Few things capture this phenomenon like the partnership between Fiat Chrysler Automobiles NV and Banco Santander SA. Since 2013, as U.S. car sales soared, the two have built one of the industry’s most powerful subprime machines.

Reid Bigland, Chrysler’s U.S. Sales Chief, said Santander has been a "good partner."

In recent years, lending practices in the subprime auto industry have come under increased scrutiny. Regulators and consumer advocates say it takes advantage of people with nowhere else to turn.

For investors, the allure of subprime car loans is clear: securities composed of such debt can offer yields as high as five percent. It might not seem like much, but in a world of ultra-low rates, that’s still more than triple the comparable yield for Treasuries. Of course, the market is still much smaller than the subprime-mortgage market which triggered the credit crisis, making a repeat unlikely.

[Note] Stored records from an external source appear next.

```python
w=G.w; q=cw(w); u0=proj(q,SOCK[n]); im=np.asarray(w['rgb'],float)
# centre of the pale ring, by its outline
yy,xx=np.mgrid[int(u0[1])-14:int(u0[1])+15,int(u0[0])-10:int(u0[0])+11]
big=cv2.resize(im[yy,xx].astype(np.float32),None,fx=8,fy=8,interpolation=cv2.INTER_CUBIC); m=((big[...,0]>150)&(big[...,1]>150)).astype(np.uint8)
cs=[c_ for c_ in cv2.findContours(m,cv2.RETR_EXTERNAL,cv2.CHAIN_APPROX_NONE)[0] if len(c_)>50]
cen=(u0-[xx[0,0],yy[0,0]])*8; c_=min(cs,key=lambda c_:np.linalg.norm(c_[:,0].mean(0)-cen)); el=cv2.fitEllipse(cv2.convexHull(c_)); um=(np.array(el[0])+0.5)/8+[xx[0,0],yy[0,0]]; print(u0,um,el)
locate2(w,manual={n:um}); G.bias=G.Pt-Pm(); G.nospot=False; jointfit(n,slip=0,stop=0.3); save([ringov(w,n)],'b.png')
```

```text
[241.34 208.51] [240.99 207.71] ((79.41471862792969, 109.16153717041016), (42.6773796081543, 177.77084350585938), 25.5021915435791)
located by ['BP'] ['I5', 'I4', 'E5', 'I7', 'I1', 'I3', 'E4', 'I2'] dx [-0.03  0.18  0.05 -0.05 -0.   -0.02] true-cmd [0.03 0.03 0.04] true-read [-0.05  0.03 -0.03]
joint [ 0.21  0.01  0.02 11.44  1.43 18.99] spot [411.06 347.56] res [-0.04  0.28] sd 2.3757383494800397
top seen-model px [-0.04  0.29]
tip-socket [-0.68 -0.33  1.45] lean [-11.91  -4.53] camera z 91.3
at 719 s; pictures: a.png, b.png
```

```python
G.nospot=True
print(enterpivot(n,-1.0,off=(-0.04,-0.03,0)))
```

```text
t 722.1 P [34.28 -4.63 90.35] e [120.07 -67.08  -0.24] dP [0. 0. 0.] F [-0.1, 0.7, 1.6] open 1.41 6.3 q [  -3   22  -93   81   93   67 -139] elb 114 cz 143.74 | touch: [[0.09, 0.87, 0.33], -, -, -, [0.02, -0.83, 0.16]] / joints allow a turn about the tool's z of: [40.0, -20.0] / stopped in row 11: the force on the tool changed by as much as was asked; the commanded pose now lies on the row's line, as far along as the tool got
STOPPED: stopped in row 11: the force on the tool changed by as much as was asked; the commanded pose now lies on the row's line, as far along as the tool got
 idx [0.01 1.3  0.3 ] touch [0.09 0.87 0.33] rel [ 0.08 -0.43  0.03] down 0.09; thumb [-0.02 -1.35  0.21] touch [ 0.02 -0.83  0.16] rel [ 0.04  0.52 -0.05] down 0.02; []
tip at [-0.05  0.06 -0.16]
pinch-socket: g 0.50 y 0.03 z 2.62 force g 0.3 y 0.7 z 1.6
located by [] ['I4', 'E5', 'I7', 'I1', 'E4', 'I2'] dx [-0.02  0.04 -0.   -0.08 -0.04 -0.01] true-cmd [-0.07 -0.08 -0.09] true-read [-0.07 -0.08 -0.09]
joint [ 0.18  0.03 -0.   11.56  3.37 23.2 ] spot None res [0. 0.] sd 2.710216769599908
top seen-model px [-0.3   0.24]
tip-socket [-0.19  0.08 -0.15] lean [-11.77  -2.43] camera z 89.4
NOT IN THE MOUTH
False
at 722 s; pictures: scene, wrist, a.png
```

But the question now is whether that premium, which has dwindled as demand soared, is worth it.

"Investors seem to be ignoring the underlying risks," said Peter Kaplan, Fund Manager at Merganser Capital Management.

Asset-backed securities based on auto loans are engineered to keep paying even when some loans sour. Still, some cracks have emerged in the $1.2 trillion market for auto financing. Delinquencies have picked up, as have losses on subprime loans. Auto loan fraud, meantime, is approaching levels seen in mortgages during the bubble.

Auto finance "is not going to bring down the financial system like the mortgage crisis almost did, but it does signal more stress with the consumer," said Stephen Caprio, Credit Strategist at UBS Group AG.

Whatever the case, the Santander/Chrysler relationship has opened a rare window into an industry-wide race to the bottom that may have lasting consequences.